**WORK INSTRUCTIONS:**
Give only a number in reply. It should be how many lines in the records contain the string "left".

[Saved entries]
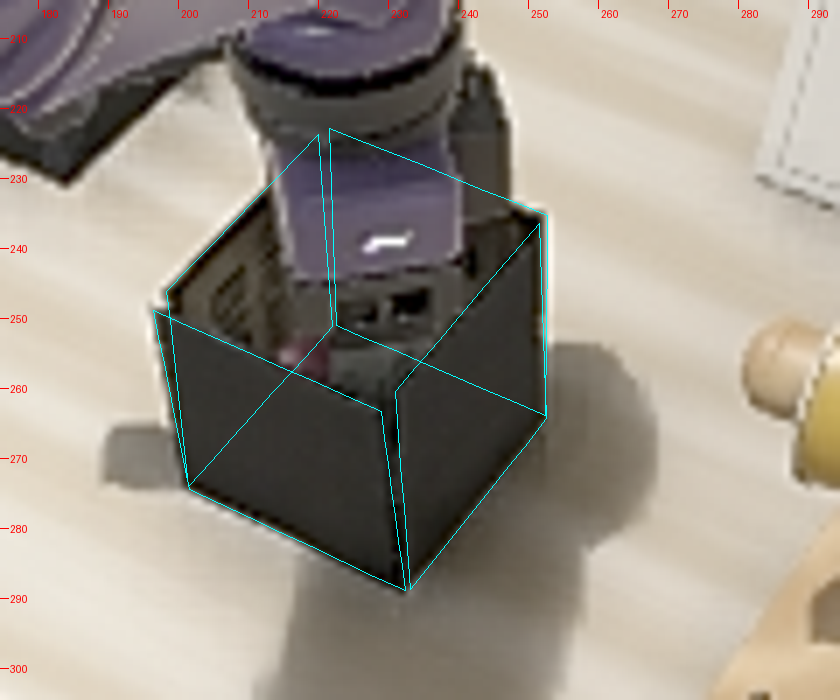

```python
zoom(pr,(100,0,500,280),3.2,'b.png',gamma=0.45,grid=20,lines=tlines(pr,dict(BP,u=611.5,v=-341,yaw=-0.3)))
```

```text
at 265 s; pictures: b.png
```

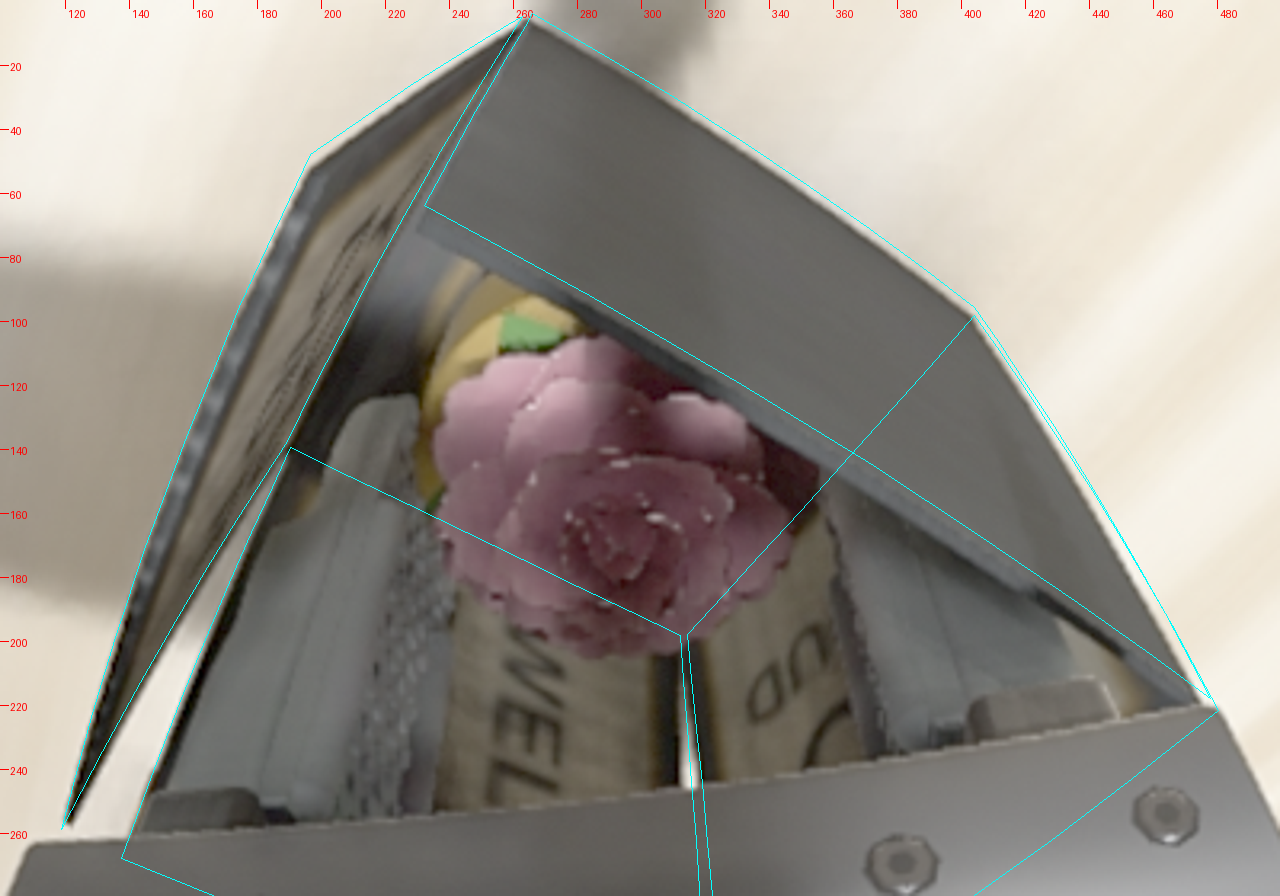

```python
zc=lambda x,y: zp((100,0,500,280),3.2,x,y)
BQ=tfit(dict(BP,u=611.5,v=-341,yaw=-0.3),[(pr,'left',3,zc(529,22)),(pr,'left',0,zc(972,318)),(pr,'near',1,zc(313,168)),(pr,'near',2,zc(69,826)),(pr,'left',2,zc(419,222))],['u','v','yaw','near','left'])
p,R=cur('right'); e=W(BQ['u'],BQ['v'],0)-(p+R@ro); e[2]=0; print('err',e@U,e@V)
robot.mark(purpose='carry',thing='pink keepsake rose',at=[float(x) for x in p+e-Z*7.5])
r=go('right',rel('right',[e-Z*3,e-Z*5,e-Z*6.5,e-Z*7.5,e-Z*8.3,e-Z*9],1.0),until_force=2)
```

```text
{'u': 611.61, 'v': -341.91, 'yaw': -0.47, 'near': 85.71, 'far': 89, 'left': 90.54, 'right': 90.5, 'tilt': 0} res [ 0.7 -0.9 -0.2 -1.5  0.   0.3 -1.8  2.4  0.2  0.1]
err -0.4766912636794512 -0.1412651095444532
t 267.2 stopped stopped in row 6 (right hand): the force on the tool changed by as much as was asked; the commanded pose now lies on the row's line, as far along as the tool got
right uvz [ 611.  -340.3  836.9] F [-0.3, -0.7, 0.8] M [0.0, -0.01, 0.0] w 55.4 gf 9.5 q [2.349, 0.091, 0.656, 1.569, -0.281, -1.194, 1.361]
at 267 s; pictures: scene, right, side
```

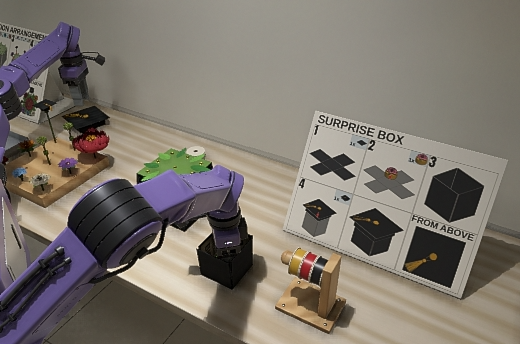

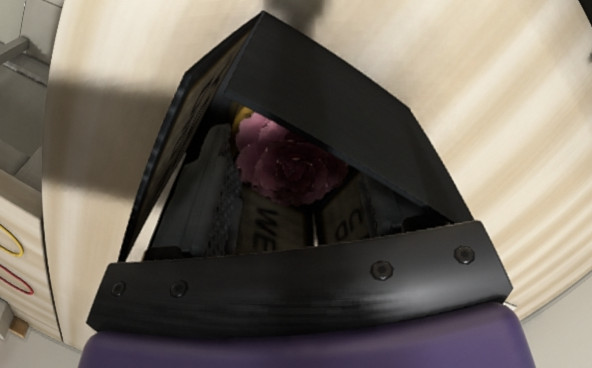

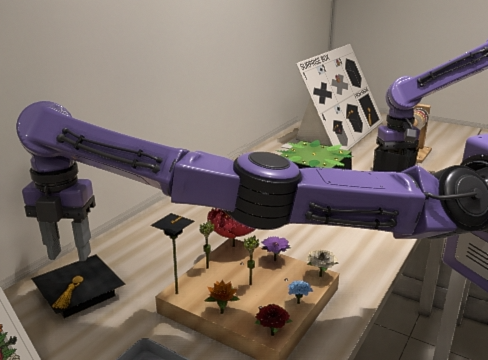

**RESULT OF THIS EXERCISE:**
2